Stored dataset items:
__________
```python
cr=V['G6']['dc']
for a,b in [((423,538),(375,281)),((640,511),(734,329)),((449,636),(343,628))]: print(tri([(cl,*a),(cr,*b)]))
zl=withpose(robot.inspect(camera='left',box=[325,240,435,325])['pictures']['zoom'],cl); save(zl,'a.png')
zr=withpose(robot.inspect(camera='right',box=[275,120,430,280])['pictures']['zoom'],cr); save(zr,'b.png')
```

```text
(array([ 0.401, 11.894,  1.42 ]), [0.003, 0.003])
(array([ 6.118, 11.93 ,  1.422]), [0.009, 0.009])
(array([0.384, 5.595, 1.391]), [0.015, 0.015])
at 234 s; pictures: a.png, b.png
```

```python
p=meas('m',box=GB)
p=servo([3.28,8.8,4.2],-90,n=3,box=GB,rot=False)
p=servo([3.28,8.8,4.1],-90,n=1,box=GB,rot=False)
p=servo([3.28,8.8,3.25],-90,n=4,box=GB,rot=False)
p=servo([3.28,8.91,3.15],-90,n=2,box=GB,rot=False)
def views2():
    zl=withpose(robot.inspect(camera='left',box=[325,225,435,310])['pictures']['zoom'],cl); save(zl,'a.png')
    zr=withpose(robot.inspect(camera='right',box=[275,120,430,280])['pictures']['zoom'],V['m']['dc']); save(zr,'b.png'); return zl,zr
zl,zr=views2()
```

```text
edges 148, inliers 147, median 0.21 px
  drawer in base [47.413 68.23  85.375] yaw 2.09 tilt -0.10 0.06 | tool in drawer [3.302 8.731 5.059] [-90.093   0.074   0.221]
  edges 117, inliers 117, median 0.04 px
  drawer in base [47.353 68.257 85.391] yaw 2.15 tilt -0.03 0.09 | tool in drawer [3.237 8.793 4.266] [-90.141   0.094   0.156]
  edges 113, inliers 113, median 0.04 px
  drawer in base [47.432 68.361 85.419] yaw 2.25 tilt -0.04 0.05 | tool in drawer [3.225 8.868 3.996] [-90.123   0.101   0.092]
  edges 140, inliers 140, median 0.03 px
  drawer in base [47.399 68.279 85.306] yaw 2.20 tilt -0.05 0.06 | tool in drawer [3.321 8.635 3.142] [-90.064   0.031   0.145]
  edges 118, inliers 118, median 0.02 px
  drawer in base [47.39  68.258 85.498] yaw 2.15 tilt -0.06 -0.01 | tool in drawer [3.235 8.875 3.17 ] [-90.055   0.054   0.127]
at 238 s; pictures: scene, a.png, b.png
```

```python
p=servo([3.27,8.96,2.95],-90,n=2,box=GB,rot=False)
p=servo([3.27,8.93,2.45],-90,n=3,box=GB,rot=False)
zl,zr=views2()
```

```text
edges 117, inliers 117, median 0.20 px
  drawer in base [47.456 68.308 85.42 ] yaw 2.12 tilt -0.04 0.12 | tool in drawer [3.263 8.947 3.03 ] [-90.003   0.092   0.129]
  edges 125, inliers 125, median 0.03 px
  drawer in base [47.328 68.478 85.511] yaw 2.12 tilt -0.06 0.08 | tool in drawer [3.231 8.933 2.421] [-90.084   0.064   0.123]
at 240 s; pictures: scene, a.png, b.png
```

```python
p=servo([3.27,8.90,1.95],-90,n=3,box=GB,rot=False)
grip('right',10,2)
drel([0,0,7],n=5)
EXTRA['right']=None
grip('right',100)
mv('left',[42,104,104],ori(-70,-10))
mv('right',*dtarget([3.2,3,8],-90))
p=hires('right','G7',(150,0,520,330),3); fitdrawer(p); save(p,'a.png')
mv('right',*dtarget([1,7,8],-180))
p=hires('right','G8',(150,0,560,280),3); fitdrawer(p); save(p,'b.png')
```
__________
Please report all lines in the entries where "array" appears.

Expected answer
(array([ 0.401, 11.894,  1.42 ]), [0.003, 0.003])
(array([ 6.118, 11.93 ,  1.422]), [0.009, 0.009])
(array([0.384, 5.595, 1.391]), [0.015, 0.015])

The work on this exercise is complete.